In response to this, Designli, a leading mobile app, software, and SaaS development agency that specializes in working with startup founders, has launched its new TractionLab program.

Designli Launches TractionLab | Source: Designli

TractionLab is a new service designed to help first-time founders move from idea to market validation faster by combining product development with customer acquisition planning.

As such, founders are able to build a minimum viable product (MVP) and generate their first real users within 30 days and first paying customer within 90 days.

This launch is timely as 54% of founders who have their startups fail said the most important lesson they learned was the need to better understand product-market fit, per a Wilbur Labs survey.

“Too many founders spend months building products before they know whether people will actually use or pay for them,” says Keith Shields, CEO of Designli. 

“This is why we started TractionLab. The sooner founders can test their assumptions with real users, the sooner they can make smarter decisions regarding their products.” 

For decades, founders have been encouraged to move quickly, trust their instincts, and focus on building. 

And while execution remains important, many startup failures stem from an inability to confirm that customers actually want it. 

That distinction has become vital as markets grow more competitive and investors place greater emphasis on evidence of demand.
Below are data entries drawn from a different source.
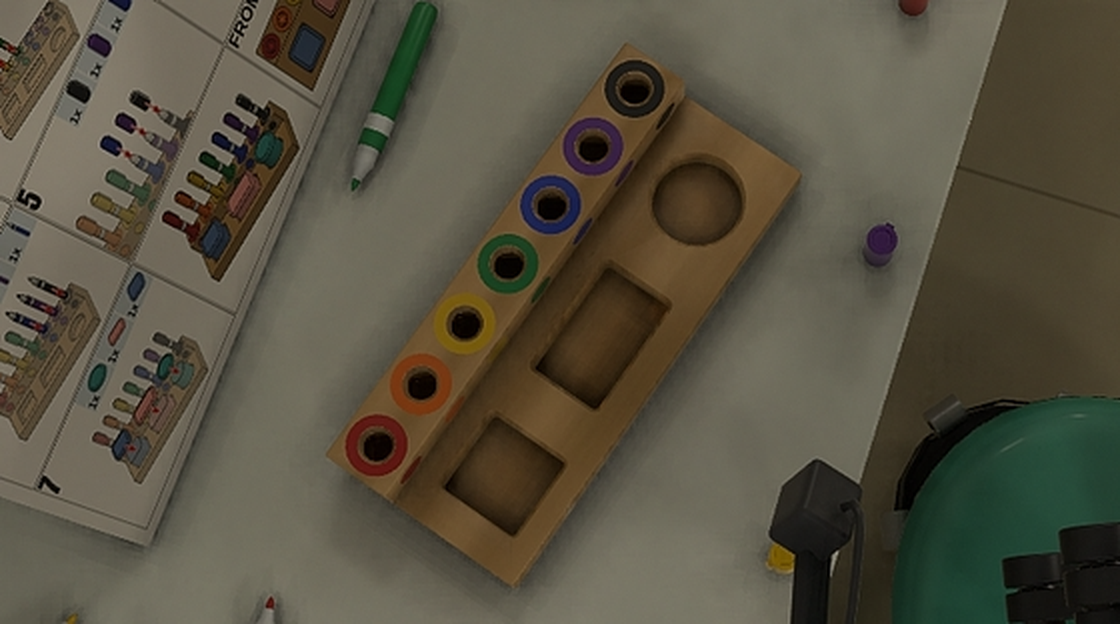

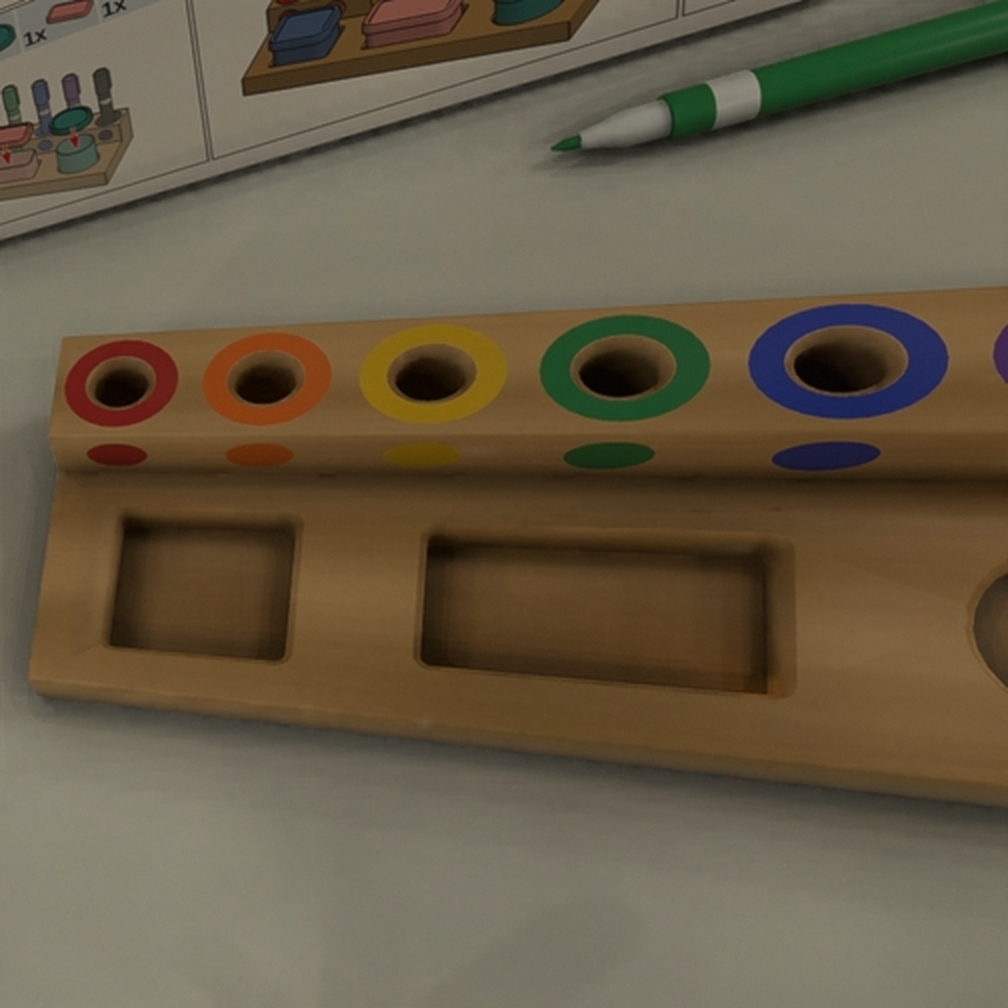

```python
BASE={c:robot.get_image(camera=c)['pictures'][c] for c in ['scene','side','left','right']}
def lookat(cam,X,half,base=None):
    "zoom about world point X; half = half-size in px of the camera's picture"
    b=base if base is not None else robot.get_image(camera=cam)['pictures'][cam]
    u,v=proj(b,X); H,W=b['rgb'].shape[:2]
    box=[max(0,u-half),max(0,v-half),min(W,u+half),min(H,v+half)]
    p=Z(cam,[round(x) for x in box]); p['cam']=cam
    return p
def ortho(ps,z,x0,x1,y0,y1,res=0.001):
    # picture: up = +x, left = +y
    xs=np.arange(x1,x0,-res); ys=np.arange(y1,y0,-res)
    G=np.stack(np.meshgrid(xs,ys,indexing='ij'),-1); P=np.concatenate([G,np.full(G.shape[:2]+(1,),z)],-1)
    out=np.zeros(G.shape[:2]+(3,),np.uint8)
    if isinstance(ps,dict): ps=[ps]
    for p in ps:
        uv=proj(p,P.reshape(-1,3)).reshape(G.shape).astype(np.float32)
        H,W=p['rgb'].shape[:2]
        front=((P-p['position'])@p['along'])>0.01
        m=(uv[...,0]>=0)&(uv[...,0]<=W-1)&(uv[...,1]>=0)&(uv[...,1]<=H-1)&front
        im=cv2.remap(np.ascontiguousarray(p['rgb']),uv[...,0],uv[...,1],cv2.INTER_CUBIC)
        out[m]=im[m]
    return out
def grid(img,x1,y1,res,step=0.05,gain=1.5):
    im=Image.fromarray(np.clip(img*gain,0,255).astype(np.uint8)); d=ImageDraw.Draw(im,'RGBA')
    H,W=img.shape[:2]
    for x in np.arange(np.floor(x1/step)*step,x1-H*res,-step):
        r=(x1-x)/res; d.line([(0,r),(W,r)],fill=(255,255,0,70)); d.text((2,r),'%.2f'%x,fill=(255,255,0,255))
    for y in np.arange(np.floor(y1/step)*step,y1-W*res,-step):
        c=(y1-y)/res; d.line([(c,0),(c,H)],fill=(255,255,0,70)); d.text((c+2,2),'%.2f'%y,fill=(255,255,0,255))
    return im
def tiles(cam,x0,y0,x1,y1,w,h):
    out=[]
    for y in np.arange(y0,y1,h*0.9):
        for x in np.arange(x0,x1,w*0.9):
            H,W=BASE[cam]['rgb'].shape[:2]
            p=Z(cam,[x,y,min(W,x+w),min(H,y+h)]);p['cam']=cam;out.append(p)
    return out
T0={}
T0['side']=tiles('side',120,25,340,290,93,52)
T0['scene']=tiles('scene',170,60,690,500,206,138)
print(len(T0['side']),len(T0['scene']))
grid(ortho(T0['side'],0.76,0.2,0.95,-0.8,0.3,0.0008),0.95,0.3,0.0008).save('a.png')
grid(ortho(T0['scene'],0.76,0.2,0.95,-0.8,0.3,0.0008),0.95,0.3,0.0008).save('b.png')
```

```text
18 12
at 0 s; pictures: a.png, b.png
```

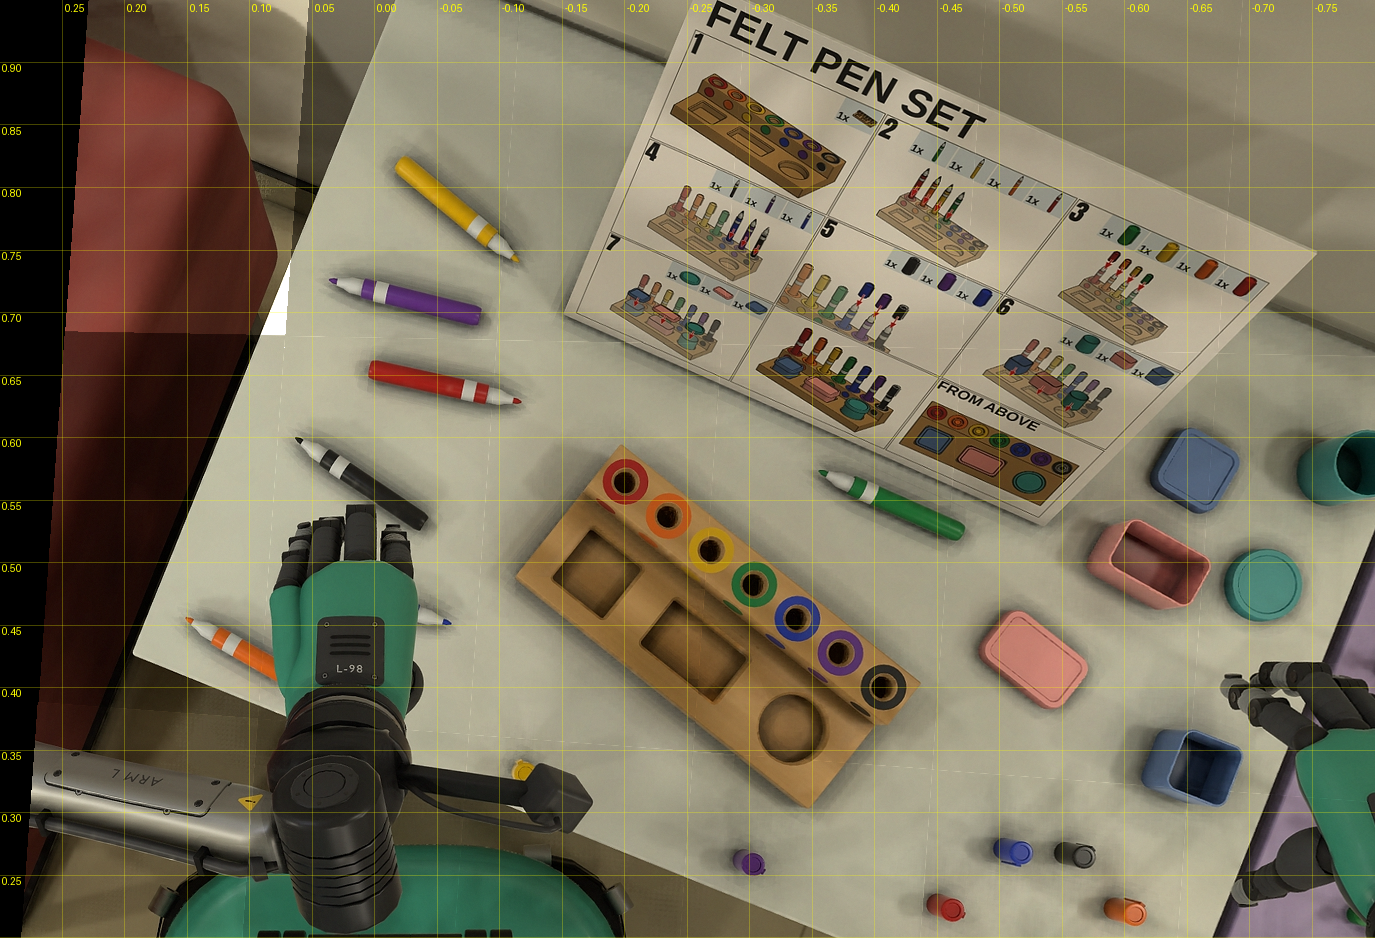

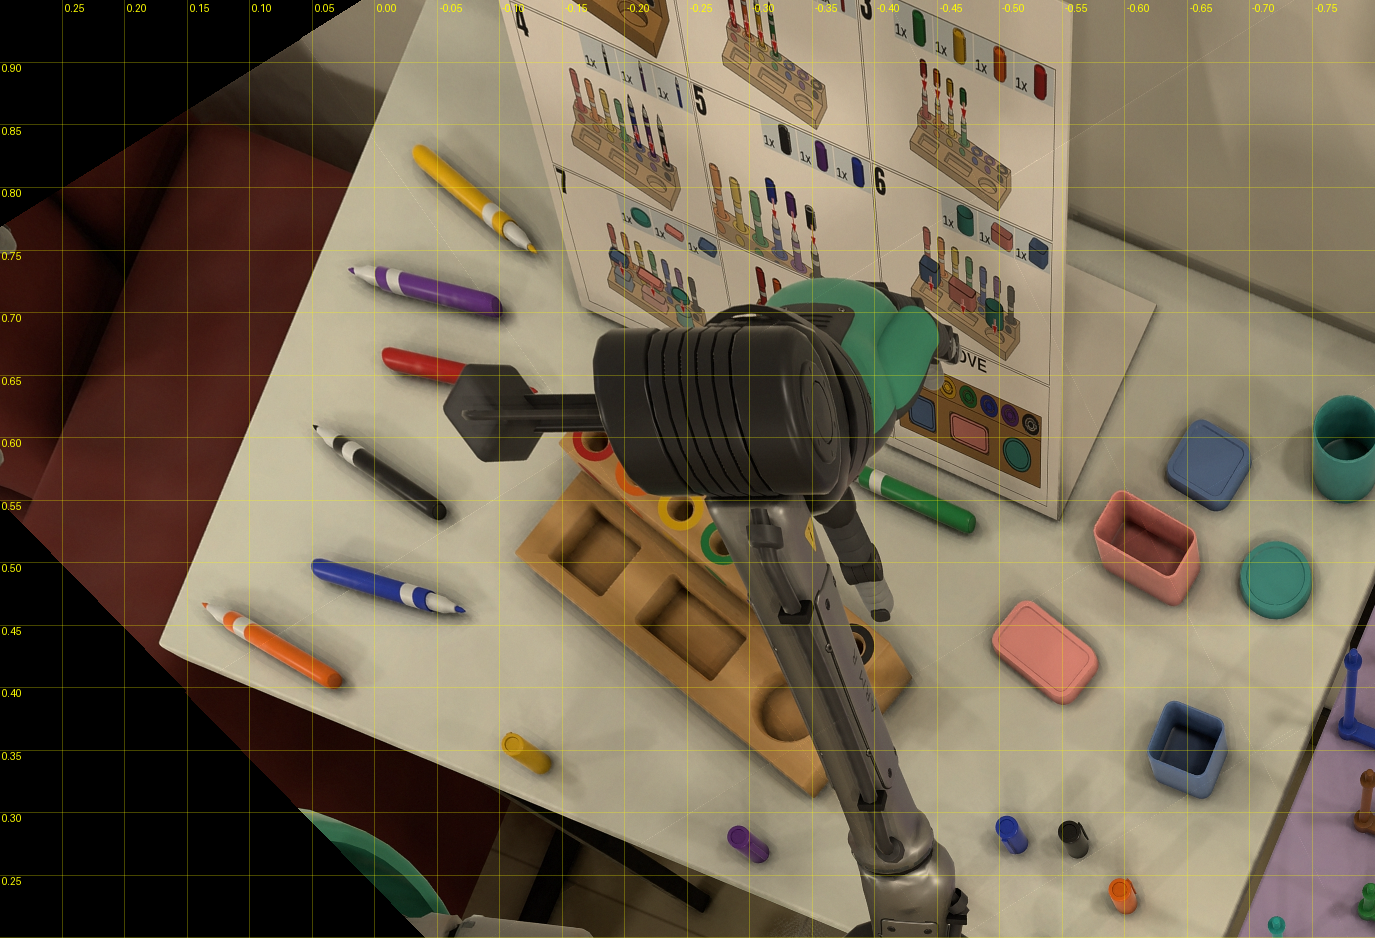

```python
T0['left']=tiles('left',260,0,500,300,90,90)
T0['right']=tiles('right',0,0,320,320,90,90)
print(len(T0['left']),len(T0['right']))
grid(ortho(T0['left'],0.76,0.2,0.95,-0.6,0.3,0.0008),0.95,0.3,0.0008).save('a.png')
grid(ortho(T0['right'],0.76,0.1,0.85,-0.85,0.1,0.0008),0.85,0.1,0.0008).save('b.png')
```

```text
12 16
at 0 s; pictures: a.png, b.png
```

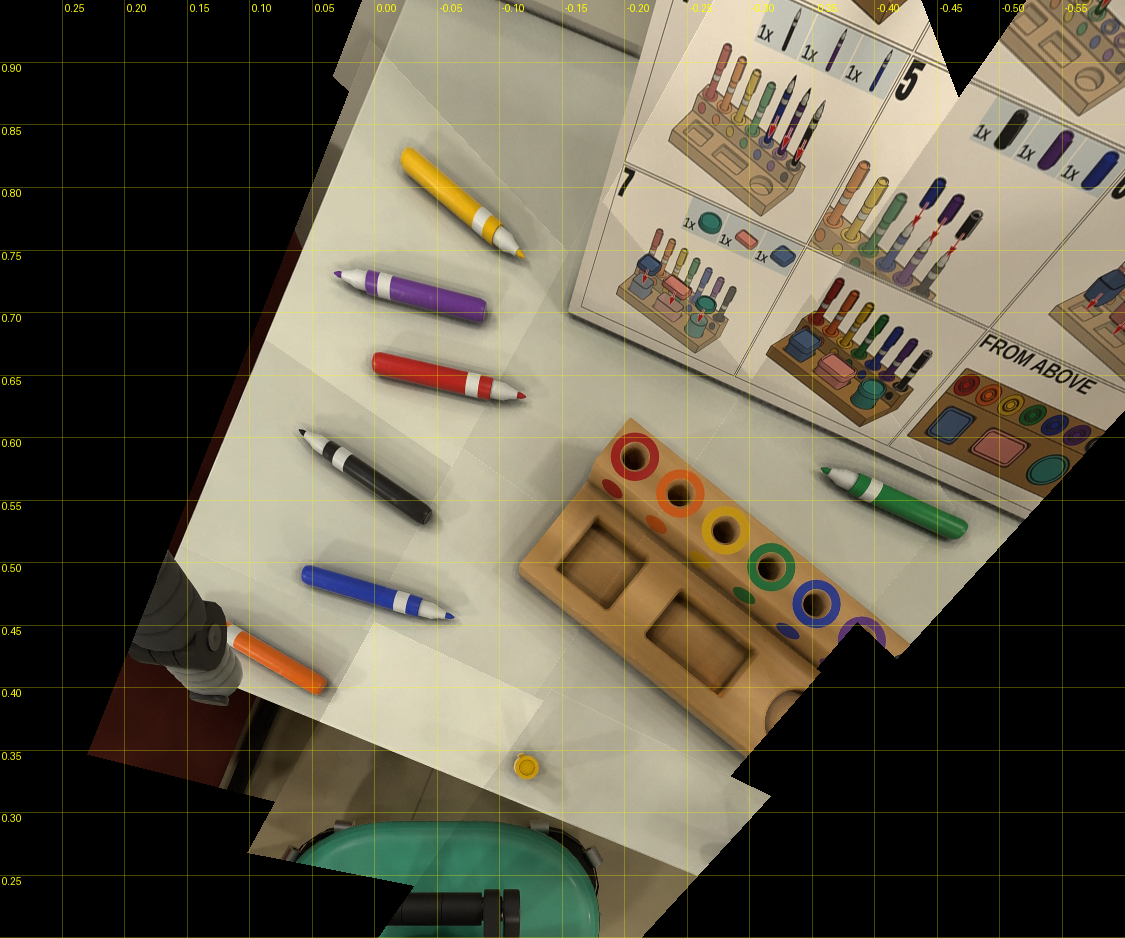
Taking all these into account, it’s not surprising that product validation has become a prerequisite for sustainable growth.

Why Product Validation Matters More Than Ever

The traditional startup playbook often prioritized development first and validation later. Today, that assumption is harder to rely on. 

Founders who spend months building before testing demand can find themselves investing heavily in solutions that fail to gain traction. 

When that happens, it’s easy for development and iteration costs to skyrocket, leaving startups in a financial hole well before they can monetize their product. 

Or worse, the product stays in an endless development loop and never even reaches the public. 

But if validation is so important, why do founders tend to skip it at all? 

Shields points to several common challenges:

1. Building feels more productive than testing

Many founders are builders by nature.

When faced with uncertainty, it often feels more productive to keep developing than to pause and test assumptions with potential customers. 

The problem is that progress on a product can create the illusion of progress in the market. 

As a result, founders may delay validation until after significant time and resources have already been invested.

2. Reaching potential users can be difficult 

Validation requires founders to get in front of real users and gather honest feedback. 

For many early-stage startups, that process can feel overwhelming. 

Identifying the right audience, conducting outreach, and generating meaningful conversations takes time and effort, leading some founders to postpone validation in favor of continued development.

3. Positive feedback can create false confidence 

Founders often receive encouraging reactions from friends, colleagues, or potential users. 

While those responses can be motivating, they do not necessarily indicate genuine demand.

"Compliments are not commitments. The moment a customer has to invest time, change behavior, or spend money, the conversation shifts from opinion to evidence," Shields says.

Because positive feedback feels reassuring, some assume validation has already occurred and continue building without testing whether actual users are willing to take meaningful action.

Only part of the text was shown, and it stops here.